But it seems impossible.

Whatever the subject, the morning sun glimmers it.

The tulip feels the heat and flaps its petals open and becomes a star…

As for the stones on the beach, forget it.

Each one could be set in gold.

So I tried with my eyes shut, but of course the birds were singing.

And the aspen trees were shaking the sweetest music out of their leaves.

And that was followed by, guess what, a momentous and beautiful silence

as comes to all of us, in little earfuls, if we’re not too hurried to hear it…[1]

Maybe we have the clearest access to the deep vision of prophecy when we see through a poet’s eyes. 

When we suspend our obsession with reason, with irrefutable evidence, and infuse our seeing with imagination, with a sense of playfulness, with childlike curiosity and openness to a sense of wonder.

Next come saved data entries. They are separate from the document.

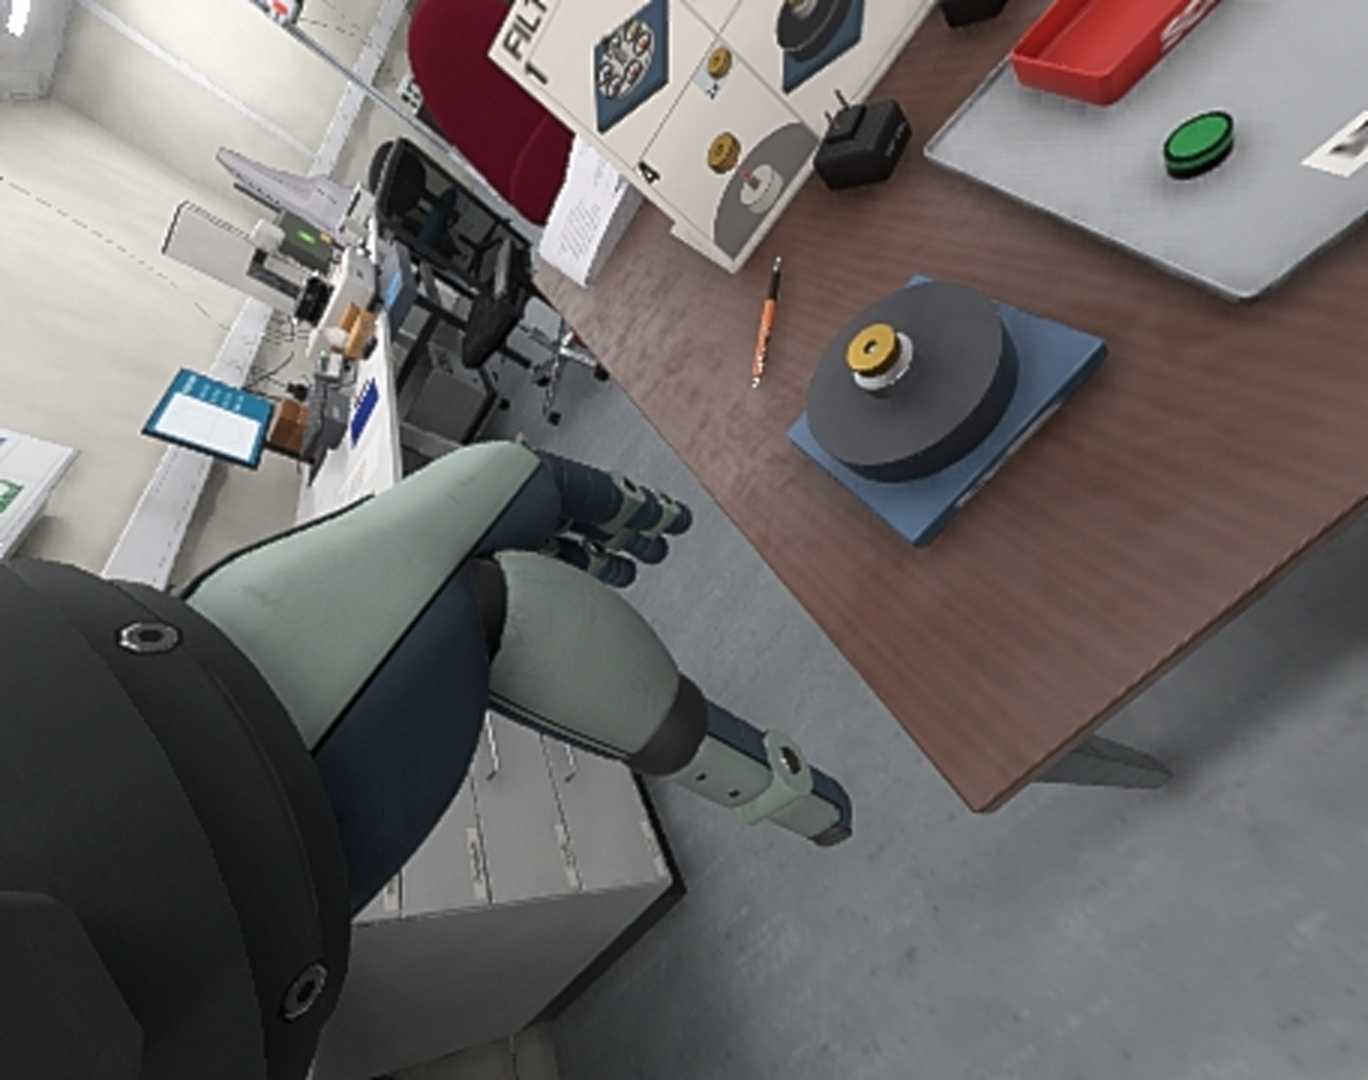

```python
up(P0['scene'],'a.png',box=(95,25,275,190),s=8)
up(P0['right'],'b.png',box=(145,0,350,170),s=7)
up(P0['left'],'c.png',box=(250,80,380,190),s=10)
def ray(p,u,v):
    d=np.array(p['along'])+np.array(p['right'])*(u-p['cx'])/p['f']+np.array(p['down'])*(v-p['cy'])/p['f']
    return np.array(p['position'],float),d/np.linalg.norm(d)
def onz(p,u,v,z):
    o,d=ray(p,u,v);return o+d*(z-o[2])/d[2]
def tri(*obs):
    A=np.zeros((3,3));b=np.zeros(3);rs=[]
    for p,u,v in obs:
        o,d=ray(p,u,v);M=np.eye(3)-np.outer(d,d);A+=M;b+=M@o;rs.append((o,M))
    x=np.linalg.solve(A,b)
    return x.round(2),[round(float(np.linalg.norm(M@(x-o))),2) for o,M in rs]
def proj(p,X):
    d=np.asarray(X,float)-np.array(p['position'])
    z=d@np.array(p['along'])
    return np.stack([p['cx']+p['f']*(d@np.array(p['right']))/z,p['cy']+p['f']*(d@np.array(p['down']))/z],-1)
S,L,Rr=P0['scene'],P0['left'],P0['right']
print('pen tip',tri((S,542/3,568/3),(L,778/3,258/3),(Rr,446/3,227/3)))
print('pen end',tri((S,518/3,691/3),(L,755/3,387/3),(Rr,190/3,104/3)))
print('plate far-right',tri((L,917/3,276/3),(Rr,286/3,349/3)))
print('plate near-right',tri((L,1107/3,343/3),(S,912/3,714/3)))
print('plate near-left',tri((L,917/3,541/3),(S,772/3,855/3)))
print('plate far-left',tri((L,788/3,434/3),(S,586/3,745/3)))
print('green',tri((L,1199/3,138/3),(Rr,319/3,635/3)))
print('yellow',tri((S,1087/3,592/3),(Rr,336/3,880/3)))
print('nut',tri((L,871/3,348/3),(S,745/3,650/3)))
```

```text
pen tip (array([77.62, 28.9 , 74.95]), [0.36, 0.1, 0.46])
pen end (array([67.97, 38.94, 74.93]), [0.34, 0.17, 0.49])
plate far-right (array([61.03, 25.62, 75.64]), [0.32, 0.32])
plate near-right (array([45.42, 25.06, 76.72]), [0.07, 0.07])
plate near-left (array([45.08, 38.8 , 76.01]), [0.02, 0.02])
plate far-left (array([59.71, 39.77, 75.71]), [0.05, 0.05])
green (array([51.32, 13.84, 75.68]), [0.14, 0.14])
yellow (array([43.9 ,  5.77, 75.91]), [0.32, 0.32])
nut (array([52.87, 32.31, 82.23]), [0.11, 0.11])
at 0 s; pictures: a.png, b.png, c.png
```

 During the 2004 election campaign, I shared a long car-ride conversation about spirituality with an acquaintance.  She is an accomplished violinist.  Was about to be married.  Was passionate about her support of Howard Dean for President.  She’s a lawyer who works with survivors of domestic violence.

 In the midst of my arguments that Christianity is deeper than fundamentalism, that God is not dead in a world of 21st century science and reason, she insisted, “I will never believe in something I can’t prove.”

I don’t remember how I responded at the time, but now my response seems so clear:  can you prove the beauty of music?  Your love for your partner?  What’s the evidence for the glimmer of passion and hope Howard Dean ignited in you?  The evidence of the feelings stirred in your soul when you hear the story of a survivor of abuse?

Richard talked in last week’s sermon about reading scripture, about the necessity of reading in context, about scripture’s comfort with complexity and discrepancy and mystery.  When I read his sermon on Friday, the raw material of my thoughts for this morning was already mostly complete, but I’d like to extend his invitation to take a fresh look at the Bible.

 This season, we’re looking through the eyes of Mark at the very beginning of Jesus’ ministry. 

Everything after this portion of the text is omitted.